Wayne O’Toole had graduated from Bisbee High School in the early sixties and had gone on to receive a degree from the University of Arizona before falling prey to the draft. After a stint in Vietnam he had returned to Bisbee to teach only to leave the district in disgrace three years later when he was found to be growing a healthy crop of marijuana in his Mother’s backyard up in Winwood Addition. It was years since Joanna had heard his name.

“1 didn’t know him,” she said, “not personally. But Andy did. Mr. O’Toole was the line coach the whole time Andy played football, JV and Varsity both. He got fired the year I was a freshman. What happened?”

“Murder, evidently,” Marianne Maculyea replied. “Someone shot him in the back. He had just gotten out of drug rehab a month or so ago. According to his mother, he was living in Mexico and supposedly getting his life back in order. Lefty’s like me.

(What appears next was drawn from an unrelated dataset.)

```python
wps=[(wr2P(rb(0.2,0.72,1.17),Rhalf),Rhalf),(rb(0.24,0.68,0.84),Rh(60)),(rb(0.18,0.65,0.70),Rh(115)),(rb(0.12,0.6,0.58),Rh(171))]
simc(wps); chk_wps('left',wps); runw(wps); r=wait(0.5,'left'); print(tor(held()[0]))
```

He was raised a Catholic but left the church years ago. I’ve become friends with Mrs. O’Toole up at the Mule Mountain Rest Home. She asked me to handle the memorial service. Deena, Lefty’s ex-wife, is helping with the arrangements. Between the two of them, I’ve had my hands full, but enough of that. Tell me about Andy. What in the world happened? Jeff said he’d been shot, too.”